US Condemns Those Who Commit Violence In The Name Of God, Vows To Strike Back With God's Blessing

Religious extremists desecrate the mass grave of hundreds of non-christians with a coincidental replica of their superstitious symbol.

      The devastating September 11 terror attacks on the World Trade Center and the Pentagon, perpetrated by religious fanatics who believed that they would be rewarded in the afterlife by an imperceptible deity for their murderous actions, have shaken the nation to its very core. Bearing reluctant witness to the shocking destruction, many of the nation's citizens have turned to their own belief in an omnipotent, omnipresent God who inscrutably meddles in the affairs of humanity as the answer to the unbearable grief and horror felt by all.

      On that shattered evening itself, and in the soul-searching days that followed, hastily organized prayer vigils took place everywhere across the United States as millions of ordinary people chose not to struggle to reconcile their faith with the gut-wrenching reality.

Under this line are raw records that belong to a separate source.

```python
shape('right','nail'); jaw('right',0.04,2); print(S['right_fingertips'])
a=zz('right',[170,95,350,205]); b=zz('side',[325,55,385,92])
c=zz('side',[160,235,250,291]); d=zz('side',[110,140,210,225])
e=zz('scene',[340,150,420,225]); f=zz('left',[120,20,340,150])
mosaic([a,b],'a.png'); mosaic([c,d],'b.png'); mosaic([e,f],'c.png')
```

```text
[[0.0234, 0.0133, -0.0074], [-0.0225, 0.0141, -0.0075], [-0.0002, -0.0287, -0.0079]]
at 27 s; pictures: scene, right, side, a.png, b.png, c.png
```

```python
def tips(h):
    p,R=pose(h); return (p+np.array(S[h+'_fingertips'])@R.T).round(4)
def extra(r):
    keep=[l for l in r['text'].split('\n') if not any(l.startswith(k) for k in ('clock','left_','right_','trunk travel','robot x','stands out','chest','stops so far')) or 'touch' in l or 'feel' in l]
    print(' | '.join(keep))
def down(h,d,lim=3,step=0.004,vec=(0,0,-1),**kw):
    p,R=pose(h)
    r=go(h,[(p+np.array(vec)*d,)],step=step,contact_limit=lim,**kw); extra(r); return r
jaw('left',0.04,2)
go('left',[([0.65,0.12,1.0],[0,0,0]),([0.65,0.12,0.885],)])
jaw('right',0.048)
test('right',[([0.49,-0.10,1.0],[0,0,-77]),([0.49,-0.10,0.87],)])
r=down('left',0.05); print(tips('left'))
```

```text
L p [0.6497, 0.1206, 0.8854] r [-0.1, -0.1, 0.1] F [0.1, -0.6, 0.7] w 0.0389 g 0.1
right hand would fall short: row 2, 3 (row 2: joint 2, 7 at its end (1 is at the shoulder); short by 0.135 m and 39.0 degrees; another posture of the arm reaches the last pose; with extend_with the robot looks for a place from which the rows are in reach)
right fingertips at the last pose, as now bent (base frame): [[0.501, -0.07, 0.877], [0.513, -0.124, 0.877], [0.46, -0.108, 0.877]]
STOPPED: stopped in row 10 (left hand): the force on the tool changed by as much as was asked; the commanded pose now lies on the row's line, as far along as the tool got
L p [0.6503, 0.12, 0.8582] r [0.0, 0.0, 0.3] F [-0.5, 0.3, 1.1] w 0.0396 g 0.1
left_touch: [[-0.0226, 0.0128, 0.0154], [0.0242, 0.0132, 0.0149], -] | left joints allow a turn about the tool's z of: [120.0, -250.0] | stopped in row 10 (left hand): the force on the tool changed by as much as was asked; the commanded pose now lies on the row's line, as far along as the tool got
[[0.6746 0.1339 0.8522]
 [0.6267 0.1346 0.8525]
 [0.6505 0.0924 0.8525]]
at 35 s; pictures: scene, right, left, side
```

In these unprecedented outpourings of community solidarity, Americans of all walks of life came together to reaffirm their irrational acceptance of the supernatural.

      "Thank you all for coming together here today, to pray for the souls of those who lost their lives and for the comfort and safety of all others who have been touched by this terrible tragedy," announced Reverend Harold Sheehan to the massed gathering, many of whom had not attended church in years, at one such assembly in New Haven, CT. "Your prayers will make a difference. God is listening and he loves you as much as he loves all his senselessly incinerated, crushed, bereaved and orphaned children."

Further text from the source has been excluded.